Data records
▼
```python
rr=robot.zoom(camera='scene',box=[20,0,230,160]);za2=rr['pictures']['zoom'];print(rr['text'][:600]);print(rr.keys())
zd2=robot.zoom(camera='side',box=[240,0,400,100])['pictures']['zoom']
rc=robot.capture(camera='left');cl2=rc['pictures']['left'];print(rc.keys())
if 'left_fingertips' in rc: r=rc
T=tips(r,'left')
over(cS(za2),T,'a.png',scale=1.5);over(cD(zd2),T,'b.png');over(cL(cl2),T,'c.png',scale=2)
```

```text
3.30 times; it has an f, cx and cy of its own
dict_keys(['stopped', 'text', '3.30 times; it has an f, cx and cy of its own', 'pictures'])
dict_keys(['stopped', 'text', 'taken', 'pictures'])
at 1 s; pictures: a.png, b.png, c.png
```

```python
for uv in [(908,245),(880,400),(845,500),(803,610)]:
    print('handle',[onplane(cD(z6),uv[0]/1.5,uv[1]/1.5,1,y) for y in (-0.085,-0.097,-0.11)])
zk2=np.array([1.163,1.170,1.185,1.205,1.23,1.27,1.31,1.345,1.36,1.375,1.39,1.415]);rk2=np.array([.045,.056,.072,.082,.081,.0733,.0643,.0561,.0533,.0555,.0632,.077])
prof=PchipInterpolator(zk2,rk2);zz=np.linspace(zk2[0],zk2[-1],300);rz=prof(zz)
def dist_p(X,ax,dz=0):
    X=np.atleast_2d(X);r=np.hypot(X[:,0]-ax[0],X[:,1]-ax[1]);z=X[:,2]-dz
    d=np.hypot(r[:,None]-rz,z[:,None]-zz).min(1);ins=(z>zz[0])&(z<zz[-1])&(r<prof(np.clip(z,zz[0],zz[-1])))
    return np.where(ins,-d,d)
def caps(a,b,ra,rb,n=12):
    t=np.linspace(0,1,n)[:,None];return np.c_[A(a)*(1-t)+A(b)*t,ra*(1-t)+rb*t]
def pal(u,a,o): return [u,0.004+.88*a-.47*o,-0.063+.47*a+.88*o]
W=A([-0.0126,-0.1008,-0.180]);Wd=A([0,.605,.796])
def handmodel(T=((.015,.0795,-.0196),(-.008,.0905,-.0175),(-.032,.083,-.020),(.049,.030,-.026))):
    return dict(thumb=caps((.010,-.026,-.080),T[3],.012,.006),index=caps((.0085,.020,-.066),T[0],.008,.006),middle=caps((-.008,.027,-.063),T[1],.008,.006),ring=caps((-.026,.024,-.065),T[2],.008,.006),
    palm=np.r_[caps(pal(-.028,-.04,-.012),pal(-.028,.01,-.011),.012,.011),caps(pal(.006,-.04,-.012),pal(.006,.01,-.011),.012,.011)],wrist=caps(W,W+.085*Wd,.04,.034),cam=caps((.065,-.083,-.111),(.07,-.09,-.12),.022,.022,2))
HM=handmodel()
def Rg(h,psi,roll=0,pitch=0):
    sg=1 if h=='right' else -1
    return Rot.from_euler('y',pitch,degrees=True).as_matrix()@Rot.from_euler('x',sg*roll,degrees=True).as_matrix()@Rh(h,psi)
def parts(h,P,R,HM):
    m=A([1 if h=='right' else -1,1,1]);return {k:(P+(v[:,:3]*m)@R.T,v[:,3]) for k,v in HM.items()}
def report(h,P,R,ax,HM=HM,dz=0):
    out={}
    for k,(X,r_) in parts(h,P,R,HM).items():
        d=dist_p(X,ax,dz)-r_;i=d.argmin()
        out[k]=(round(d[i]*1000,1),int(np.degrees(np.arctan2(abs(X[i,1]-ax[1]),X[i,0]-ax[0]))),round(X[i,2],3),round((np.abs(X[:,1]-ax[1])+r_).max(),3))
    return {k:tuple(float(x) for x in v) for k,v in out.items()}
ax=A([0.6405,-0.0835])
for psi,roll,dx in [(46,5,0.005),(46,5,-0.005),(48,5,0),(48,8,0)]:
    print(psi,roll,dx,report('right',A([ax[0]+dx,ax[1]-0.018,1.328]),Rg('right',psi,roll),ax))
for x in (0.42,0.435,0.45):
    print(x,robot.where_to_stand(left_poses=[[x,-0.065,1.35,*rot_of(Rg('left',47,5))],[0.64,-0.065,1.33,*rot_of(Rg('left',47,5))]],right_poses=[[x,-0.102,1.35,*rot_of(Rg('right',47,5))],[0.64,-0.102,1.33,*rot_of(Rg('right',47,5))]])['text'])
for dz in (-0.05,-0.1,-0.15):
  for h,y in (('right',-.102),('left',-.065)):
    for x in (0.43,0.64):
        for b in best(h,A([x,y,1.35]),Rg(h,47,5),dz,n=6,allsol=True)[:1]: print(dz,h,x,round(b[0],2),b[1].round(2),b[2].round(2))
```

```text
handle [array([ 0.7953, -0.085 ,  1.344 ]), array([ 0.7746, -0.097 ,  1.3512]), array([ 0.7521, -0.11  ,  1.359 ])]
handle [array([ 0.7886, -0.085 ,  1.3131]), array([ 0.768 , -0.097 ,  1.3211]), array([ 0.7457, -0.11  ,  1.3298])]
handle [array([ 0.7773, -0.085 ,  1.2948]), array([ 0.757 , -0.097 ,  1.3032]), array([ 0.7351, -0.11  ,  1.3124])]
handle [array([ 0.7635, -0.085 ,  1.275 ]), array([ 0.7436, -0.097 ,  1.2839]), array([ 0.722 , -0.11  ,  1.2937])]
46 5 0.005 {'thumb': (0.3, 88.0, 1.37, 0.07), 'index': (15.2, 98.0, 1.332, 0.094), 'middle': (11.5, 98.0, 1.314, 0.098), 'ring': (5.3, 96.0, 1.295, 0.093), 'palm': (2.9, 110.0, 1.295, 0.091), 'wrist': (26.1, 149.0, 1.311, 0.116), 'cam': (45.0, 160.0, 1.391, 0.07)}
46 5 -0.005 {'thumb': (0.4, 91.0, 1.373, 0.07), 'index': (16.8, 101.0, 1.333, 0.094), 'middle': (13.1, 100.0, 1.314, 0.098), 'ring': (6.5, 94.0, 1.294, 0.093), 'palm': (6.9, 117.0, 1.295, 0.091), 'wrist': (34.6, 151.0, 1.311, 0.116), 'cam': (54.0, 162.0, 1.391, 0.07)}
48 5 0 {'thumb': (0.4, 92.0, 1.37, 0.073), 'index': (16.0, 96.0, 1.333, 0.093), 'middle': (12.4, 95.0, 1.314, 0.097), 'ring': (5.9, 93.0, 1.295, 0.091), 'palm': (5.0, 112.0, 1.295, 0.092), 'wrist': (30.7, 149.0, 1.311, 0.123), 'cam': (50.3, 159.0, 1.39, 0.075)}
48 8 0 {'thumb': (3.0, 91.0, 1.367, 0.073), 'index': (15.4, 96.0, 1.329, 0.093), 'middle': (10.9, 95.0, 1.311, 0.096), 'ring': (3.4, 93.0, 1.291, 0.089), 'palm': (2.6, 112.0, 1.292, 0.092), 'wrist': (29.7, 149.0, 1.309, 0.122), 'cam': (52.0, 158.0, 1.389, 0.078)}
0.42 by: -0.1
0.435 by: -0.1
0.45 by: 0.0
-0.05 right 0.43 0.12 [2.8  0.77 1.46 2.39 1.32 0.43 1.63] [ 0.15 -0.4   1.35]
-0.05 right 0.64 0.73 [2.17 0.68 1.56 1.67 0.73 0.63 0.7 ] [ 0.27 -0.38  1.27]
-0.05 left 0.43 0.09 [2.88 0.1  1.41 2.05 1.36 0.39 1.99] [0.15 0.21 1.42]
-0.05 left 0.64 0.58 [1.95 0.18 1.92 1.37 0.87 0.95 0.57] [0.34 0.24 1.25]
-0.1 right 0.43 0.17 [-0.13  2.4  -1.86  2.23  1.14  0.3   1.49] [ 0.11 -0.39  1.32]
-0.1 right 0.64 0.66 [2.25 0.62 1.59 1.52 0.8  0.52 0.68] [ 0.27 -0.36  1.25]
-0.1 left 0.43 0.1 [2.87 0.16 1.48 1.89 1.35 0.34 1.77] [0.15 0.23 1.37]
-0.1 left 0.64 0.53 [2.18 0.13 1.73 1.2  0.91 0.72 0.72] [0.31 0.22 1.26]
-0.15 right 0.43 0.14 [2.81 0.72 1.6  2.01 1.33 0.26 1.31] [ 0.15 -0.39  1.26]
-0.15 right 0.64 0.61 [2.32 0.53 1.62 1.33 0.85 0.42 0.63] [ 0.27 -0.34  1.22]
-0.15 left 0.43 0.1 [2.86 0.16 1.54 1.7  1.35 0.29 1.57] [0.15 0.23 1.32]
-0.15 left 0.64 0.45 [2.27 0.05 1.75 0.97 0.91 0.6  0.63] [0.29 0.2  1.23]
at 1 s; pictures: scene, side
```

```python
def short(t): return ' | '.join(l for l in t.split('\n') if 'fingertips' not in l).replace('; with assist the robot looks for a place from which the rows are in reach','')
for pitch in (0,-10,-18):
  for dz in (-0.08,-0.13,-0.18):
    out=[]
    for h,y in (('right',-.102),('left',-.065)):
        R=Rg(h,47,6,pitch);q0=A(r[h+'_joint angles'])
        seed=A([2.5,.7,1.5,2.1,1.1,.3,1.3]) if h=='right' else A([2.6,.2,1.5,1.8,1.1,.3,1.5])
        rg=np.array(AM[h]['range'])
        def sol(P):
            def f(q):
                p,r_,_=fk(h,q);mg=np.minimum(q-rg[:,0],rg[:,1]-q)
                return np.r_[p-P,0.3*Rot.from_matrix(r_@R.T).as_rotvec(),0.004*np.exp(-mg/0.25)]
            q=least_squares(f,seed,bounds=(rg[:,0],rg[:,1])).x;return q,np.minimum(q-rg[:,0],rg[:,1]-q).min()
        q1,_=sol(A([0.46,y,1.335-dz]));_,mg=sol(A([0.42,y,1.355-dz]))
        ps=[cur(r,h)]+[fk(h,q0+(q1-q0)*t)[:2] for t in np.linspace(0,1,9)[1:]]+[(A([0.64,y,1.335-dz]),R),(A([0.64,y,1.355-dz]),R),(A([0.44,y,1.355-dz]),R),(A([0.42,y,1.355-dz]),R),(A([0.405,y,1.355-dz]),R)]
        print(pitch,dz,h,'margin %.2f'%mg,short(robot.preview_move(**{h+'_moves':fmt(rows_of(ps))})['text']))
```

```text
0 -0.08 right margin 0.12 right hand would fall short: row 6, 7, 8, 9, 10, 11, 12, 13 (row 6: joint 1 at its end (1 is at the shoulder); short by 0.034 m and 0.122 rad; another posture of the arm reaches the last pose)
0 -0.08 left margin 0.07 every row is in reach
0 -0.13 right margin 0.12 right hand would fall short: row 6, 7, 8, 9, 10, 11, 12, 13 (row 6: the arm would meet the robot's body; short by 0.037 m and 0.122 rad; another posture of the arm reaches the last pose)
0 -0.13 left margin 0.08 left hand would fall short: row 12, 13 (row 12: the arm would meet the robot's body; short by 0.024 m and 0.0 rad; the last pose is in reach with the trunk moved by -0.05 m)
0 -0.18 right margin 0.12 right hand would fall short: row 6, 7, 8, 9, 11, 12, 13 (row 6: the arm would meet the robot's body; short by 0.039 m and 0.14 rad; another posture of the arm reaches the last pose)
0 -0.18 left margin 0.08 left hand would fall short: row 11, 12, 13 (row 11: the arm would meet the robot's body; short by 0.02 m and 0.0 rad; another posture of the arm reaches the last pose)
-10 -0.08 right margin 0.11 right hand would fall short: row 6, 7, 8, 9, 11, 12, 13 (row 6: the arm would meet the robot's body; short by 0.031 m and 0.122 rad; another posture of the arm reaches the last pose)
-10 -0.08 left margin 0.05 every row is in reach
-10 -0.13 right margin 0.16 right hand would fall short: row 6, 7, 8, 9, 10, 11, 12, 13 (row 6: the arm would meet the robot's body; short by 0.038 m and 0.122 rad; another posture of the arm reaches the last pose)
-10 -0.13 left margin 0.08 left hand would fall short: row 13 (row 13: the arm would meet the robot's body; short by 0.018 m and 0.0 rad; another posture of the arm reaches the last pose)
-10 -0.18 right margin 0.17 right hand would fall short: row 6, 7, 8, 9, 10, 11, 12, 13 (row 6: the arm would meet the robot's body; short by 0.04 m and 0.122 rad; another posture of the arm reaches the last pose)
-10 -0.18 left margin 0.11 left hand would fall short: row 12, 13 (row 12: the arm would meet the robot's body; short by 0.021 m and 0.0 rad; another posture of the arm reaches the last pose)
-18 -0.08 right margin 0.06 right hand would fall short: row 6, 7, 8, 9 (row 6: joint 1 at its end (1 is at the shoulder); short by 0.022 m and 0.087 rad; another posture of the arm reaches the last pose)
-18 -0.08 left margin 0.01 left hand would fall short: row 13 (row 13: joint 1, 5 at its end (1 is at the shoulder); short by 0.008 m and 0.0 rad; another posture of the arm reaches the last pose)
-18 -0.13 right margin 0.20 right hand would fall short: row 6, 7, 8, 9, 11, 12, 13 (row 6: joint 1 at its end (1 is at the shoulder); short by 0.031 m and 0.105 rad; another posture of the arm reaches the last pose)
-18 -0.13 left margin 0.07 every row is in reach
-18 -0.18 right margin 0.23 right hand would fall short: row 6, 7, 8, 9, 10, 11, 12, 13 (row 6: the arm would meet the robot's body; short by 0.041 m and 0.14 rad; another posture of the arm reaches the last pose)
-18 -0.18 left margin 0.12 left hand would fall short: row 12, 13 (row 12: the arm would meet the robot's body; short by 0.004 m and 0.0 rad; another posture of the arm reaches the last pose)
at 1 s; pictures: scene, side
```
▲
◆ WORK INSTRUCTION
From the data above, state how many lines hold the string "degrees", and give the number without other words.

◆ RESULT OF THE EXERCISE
2